Cette ordonnance a été adressée au prévenu le même jour,
par pli recommandé. Selon le suivi « Track and Trace » de la poste, le pli
lui a été remis le 19 juin 2014.
Par courrier du 2 septembre 2015, posté le 8 septembre 2015,
V.________ a fait opposition à cette ordonnance (P. 52).

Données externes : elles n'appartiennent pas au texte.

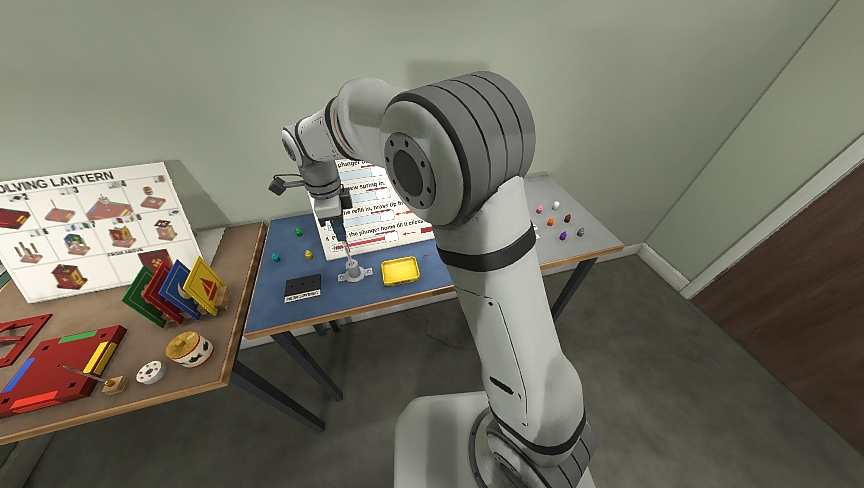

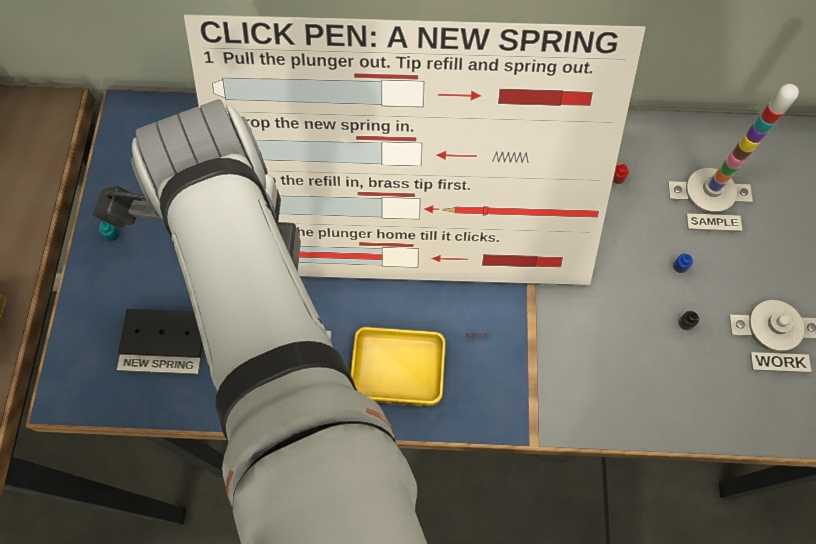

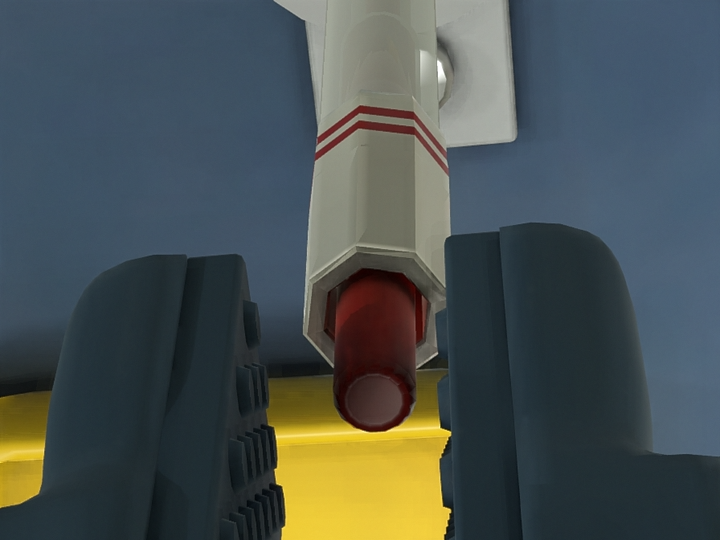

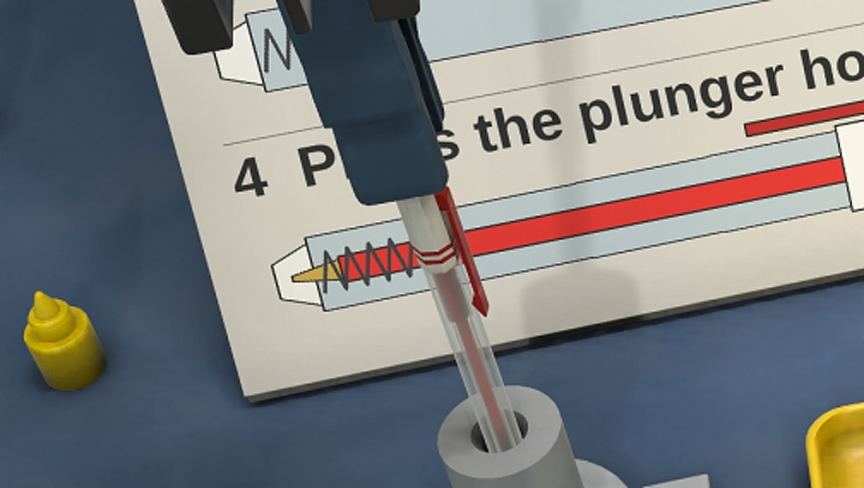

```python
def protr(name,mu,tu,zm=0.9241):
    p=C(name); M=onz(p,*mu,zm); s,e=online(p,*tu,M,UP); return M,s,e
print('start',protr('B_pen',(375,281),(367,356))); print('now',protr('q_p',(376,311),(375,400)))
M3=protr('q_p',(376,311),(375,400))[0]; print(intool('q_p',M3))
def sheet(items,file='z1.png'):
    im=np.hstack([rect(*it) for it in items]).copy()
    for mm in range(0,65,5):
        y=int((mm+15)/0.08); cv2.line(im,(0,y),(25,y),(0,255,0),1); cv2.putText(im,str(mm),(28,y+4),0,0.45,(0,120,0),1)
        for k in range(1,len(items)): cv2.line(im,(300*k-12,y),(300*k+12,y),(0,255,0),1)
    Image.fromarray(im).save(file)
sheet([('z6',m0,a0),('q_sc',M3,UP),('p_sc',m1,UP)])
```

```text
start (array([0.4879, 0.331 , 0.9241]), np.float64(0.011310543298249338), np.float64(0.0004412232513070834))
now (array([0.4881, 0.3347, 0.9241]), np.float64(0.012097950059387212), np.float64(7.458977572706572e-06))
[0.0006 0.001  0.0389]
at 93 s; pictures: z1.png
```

Jugée tardive, l’opposition a été transmise au Tribunal de
police de l’arrondissement de La Côte (P. 55).
B.Par prononcé du 16 septembre 2015, considérant que
l'opposition était tardive, le Tribunal de police de l’arrondissement de La
Côte a déclaré celle-ci irrecevable (I), a constaté que l'ordonnance pénale
rendue le 18 juin 2014 était exécutoire (II) et a dit que ce prononcé était
rendu sans frais (III).
C.Par courrier du 26 septembre 2015, remis à la poste le même
jour, V.________ a recouru contre ce prononcé.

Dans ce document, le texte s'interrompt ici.